Wednesday 20 July 2016

Graduation ruined by family

So I finally graduated today and as the title states my graduation day was basically ruined by some of my family members. Its 1 am now and I have just finished crying. I should probably back-track.

I really enjoyed my time at uni and I enjoyed meeting different people from different walks of life. In my final year I remember finding strength from the fact the I had to do this so that my family could see me graduate on the day.

So when the results came out I found out that I was graduating I didn't want to cause them any issues so I ordered my own gown, pictures, bought tickets, booked the hotel room and everything. Literally, all they had to do was to turn up.

I had my mum, dad and little brother there. So on the day we weren't together because I had to go with other graduates and I was lucky enough to sit with my friend so it was fun and we got to look back to the times that we were struggling and how we are finally here. Graduating. I remember walking and getting my certificate. I was so happy in that moment. It was my time, I was proud of myself. Nothing else mattered at that time.

When the ceremony ended I went to meet my family and my mum hugged me however, my brother was already in a horrible mood and was ready to go home. Not even 20 seconds there, the atmosphere had changed. They were arguing. But we had to get the professional photographs taken. The ceremony finished at 12:10 and I had paid extra so that we can get a slot for 13 but they didn't want to wait. They were refreshments drinks and little treats. I couldn't even eat that without being shouted at and being told to hurry up and get the photos done. When we got to the photos and the guy was taking our family photo my brother wasn't even smiling he had sulking face as if he didn't want to be there and the guy even pointed it out and told him to smile and he wouldn't.

Then when I was getting pictures with my friends my father and brother left to go sit in the car. At the end when I wanted to voice how my feelings at how disappointed I was that they didn't let me enjoy this one day. I was told that I was acting like a "silly little girl." and basically that I should be grateful that they even showed up. What I realized is that this isn't just a celebration of my three years at university but all my work from high school, college that led up to this moment.

The thing is my brother didn't even leave high school with any GCSE's and has done nothing all year so maybe watching me achieve something was intimidating. And then when I think of it, what were we rushing for, one just played games and the other on the computer.

It made me realise something though. When I was with friends I always went back home for my birthday (were we did nothing, not even going out or eating on the dining table.) and I never fully understood the value of celebrating a birthday or a moment for someone else. Even if you don't want to be there. It isn't about you but because you care or love that person you should do it for them.

Another thing I have noticed from this experience is that my opinion is never taken into account and my feelings as well. In this family, if anything happens it is just brushed under the rug as if nothing has happened. I don't think that is healthy.

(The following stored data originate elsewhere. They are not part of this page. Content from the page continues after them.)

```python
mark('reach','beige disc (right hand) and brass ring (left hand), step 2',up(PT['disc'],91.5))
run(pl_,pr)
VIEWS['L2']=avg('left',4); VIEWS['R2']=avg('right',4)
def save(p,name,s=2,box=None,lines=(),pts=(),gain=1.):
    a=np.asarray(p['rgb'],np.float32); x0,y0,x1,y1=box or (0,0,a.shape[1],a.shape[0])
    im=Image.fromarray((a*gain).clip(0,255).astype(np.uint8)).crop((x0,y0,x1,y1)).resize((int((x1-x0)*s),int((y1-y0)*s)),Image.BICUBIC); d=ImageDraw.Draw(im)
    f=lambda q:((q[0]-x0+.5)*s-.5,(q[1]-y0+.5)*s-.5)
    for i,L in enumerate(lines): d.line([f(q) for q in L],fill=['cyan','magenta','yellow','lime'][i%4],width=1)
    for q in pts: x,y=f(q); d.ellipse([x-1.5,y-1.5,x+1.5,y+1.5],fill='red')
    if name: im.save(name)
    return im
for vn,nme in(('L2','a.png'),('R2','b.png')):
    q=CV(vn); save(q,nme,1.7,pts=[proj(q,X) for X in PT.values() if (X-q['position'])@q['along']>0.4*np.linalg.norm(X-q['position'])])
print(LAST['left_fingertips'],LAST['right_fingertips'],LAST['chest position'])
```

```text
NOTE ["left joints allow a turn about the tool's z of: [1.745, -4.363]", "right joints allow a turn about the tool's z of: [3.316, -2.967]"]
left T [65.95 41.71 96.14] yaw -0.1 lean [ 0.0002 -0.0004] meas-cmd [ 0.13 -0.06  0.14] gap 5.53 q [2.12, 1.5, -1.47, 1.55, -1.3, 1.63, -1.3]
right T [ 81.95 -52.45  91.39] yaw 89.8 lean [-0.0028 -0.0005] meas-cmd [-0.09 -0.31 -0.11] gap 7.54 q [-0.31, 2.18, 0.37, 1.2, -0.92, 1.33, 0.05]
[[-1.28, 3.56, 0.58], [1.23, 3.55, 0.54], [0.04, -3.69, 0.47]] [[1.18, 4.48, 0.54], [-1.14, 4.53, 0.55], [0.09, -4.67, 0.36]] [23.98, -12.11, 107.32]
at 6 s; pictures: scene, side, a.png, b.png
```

I have decided that I need to leave this toxic environment. The three years I was away were so freeing, I was around people who actually respected my opinion and were we could go out and actually have a good time.

I came into this world alone and I will leave it alone. I need to start putting myself first even with my family because when I think about it. That is what they always do with themselves. I guess it took me a little while to realise that is how it is supposed to be.

On a positive note, I appreciate my mother a lot more and regardless of everything. I still graduated and I did it. Throughout all the obstacles that were in front of me. I pushed through all of them.